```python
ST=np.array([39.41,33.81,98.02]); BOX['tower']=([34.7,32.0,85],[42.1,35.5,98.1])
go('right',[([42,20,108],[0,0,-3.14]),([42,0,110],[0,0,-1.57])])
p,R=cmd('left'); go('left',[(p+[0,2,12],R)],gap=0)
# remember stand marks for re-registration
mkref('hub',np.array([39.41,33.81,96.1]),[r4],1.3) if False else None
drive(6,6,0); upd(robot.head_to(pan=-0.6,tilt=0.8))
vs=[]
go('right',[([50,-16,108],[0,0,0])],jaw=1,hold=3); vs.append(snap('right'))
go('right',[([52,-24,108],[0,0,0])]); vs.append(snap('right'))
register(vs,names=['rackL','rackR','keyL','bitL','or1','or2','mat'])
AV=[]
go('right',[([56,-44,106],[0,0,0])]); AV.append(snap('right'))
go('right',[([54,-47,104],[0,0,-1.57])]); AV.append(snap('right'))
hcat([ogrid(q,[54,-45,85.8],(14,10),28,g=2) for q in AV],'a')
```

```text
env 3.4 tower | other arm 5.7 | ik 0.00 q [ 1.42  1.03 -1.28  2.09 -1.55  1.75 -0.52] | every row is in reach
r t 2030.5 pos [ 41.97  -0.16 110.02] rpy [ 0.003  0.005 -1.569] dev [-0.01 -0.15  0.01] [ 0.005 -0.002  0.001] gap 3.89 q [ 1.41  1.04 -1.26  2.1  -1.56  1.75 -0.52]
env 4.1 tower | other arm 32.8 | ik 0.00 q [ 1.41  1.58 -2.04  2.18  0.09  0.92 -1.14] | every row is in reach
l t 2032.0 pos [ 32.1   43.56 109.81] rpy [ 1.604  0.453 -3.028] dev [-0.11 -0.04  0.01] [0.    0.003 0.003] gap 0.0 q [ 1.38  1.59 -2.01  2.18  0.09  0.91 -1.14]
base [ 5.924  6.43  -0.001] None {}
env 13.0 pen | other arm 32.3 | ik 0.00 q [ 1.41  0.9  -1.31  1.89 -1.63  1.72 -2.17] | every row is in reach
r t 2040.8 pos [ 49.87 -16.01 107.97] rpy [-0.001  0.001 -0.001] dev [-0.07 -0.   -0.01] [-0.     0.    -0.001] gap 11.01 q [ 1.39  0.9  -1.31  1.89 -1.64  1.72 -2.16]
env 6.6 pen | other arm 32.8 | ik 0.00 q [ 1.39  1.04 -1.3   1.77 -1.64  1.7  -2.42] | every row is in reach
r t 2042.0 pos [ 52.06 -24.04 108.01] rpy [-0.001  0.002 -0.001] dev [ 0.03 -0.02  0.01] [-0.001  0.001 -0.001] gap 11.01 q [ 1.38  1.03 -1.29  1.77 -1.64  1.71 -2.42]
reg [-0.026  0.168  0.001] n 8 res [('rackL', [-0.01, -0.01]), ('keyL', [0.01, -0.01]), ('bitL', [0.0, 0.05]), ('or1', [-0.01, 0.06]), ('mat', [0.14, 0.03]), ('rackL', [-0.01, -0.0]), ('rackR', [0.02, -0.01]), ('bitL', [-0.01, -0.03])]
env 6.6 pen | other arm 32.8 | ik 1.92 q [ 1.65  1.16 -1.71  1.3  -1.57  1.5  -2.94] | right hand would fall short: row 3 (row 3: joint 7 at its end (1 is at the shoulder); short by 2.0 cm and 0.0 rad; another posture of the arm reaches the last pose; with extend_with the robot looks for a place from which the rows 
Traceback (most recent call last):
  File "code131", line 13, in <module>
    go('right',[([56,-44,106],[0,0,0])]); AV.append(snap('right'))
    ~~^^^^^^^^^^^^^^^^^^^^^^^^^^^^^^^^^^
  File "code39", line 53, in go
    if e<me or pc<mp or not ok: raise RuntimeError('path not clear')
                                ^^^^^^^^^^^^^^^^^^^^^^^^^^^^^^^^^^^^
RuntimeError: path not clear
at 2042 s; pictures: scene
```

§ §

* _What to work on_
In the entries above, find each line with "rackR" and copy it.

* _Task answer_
register(vs,names=['rackL','rackR','keyL','bitL','or1','or2','mat'])
reg [-0.026  0.168  0.001] n 8 res [('rackL', [-0.01, -0.01]), ('keyL', [0.01, -0.01]), ('bitL', [0.0, 0.05]), ('or1', [-0.01, 0.06]), ('mat', [0.14, 0.03]), ('rackL', [-0.01, -0.0]), ('rackR', [0.02, -0.01]), ('bitL', [-0.01, -0.03])]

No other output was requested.